2. Which is stronger: CARISOPRODOL COMPOUND or ANAFRANIL?

Potency comparisons between CARISOPRODOL COMPOUND and ANAFRANIL depend on the specific clinical indication. These are agents from distinct pharmacological classes and are not directly interchangeable by dose. A physician or clinical pharmacist should guide any therapeutic switching decisions.

3. What is the standard dosing for CARISOPRODOL COMPOUND vs ANAFRANIL?

The standard adult dose of CARISOPRODOL COMPOUND is: 1-2 tablets (carisoprodol 200 mg/aspirin 325 mg) orally 4 times daily.. The standard adult dose of ANAFRANIL is: Initial: 25 mg PO tid; increase gradually to 100-150 mg/day. Maximum: 250 mg/day. Maintenance: lowest effective dose.. Dosing should always be individualized based on indication, renal and hepatic function, age, and other patient factors.

4. Can you take CARISOPRODOL COMPOUND and ANAFRANIL together?

No direct drug-drug interaction has been formally documented between CARISOPRODOL COMPOUND and ANAFRANIL in current clinical databases.
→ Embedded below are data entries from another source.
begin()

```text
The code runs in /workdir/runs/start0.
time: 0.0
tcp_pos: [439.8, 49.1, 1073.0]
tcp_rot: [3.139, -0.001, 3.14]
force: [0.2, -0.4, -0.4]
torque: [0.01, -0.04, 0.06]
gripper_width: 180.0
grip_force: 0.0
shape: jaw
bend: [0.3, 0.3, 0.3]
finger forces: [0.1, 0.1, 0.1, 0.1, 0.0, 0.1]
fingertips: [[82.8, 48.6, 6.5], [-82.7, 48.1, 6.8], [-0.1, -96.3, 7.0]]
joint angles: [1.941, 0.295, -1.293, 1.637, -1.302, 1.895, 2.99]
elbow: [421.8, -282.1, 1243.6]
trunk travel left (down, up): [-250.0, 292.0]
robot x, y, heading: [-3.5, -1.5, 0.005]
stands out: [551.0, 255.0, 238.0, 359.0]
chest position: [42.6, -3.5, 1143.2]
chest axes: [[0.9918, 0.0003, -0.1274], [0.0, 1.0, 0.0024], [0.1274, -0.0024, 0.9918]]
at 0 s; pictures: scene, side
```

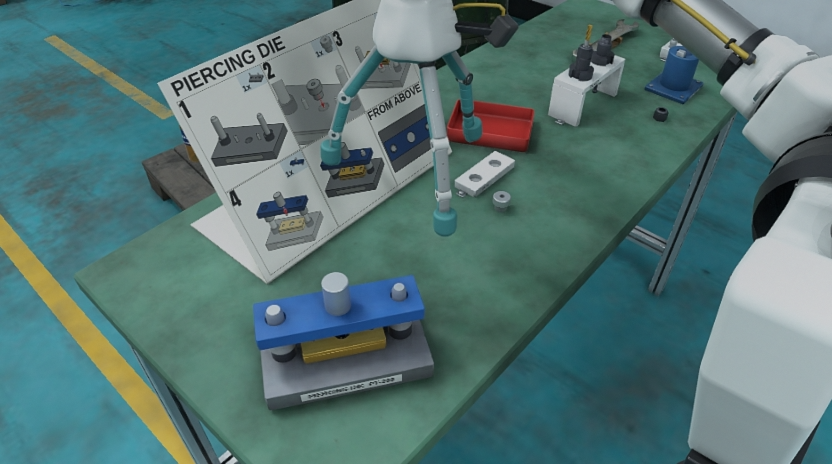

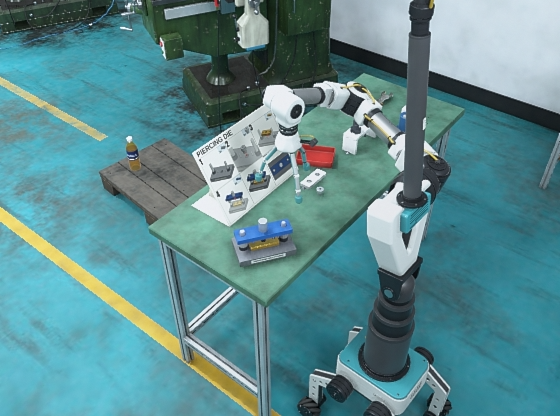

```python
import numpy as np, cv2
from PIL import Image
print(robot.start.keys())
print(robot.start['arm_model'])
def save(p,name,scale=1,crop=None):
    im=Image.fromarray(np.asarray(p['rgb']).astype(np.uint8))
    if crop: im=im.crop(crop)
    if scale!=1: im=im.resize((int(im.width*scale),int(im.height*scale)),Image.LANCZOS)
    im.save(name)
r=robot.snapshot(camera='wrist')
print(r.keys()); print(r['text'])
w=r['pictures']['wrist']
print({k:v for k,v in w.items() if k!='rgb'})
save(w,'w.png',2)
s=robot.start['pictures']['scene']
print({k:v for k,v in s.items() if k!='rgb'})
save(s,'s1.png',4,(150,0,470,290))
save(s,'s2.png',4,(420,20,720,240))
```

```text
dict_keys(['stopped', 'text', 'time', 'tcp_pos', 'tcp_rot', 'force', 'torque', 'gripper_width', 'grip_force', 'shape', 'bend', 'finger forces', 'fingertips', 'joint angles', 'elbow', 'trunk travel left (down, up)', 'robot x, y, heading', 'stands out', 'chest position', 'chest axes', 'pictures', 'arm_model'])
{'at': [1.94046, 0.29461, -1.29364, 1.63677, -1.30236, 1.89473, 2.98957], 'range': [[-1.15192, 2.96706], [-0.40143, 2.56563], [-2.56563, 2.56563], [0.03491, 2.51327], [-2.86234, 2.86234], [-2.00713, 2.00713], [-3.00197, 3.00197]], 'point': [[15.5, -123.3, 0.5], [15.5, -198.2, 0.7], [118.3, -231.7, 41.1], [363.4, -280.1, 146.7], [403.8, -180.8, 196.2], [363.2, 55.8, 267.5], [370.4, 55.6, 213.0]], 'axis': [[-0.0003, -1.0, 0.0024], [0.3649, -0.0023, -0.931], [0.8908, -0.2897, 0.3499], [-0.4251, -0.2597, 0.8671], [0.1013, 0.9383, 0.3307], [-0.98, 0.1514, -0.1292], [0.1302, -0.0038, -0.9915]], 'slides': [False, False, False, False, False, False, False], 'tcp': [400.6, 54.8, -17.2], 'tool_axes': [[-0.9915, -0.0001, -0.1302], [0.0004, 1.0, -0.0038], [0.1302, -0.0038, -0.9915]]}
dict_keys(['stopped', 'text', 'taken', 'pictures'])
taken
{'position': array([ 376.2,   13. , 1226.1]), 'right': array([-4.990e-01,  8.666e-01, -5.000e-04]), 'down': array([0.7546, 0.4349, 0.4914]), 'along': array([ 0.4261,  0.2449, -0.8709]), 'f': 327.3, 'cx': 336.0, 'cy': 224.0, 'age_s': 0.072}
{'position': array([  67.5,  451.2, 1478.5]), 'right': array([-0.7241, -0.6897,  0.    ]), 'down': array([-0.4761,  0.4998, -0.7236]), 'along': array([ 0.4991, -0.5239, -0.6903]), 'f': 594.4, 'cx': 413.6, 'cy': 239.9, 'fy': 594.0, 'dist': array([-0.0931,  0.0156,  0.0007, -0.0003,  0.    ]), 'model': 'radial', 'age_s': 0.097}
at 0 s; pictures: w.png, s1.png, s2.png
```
However, individual patient risk factors including other medications, organ function, and comorbidities should always be evaluated by a qualified healthcare provider.

5. Are CARISOPRODOL COMPOUND and ANAFRANIL safe during pregnancy?
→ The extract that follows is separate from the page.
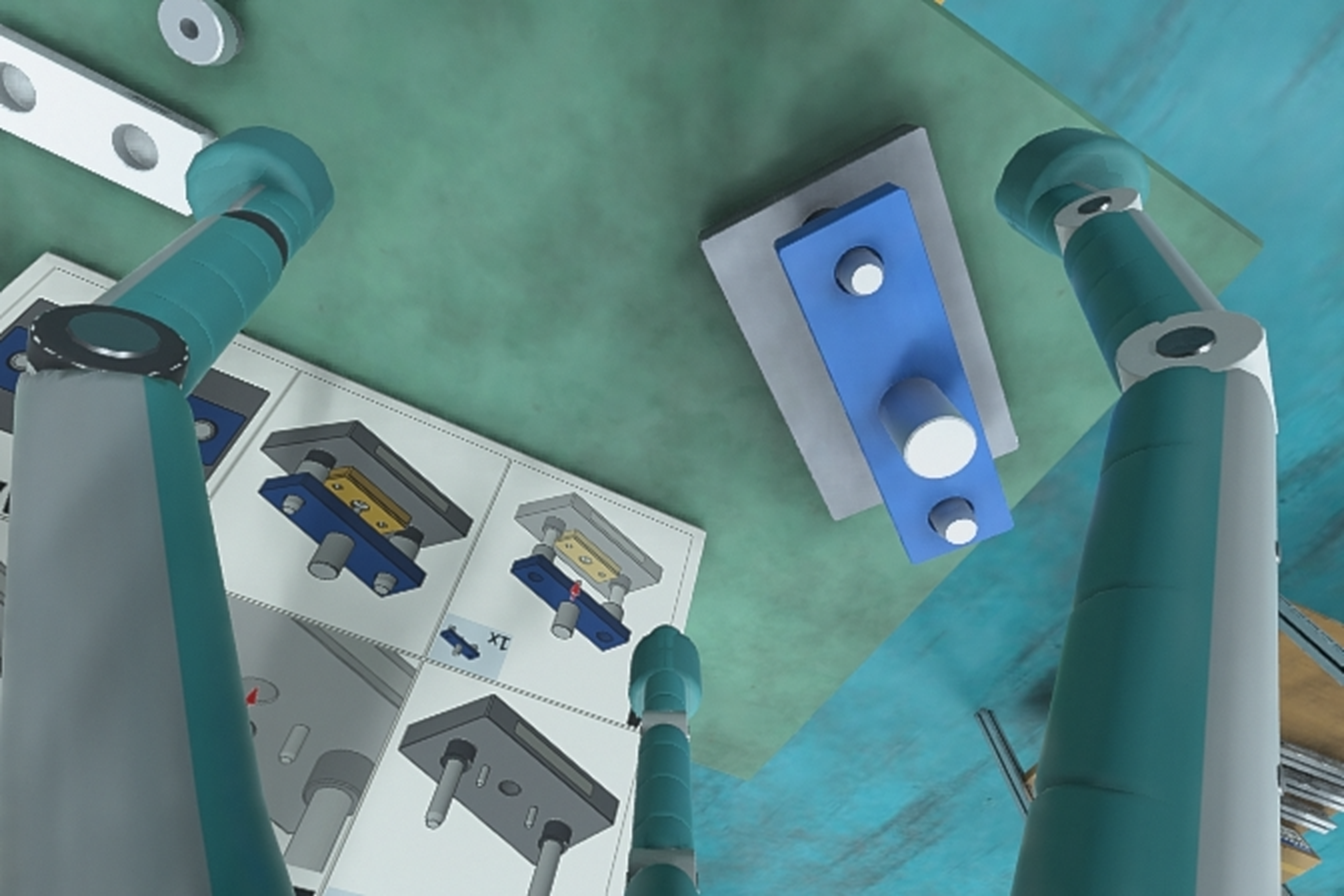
The maternal-fetal safety profiles differ. CARISOPRODOL COMPOUND is classified as Category A/B. Carisoprodol is a pregnancy category C drug. Data from animal studies are insufficient or show adverse effects, but no adequate human studies exist. There is a potential risk of fe. ANAFRANIL is classified as Category C. First trimester: Limited data; possible increased risk of congenital heart defects (RR ~1.3). Second/third trimester: Risk of neonatal withdrawal syndrome (jitteriness, feeding dif. Always consult a maternal-fetal medicine specialist before taking either drug during pregnancy or lactation.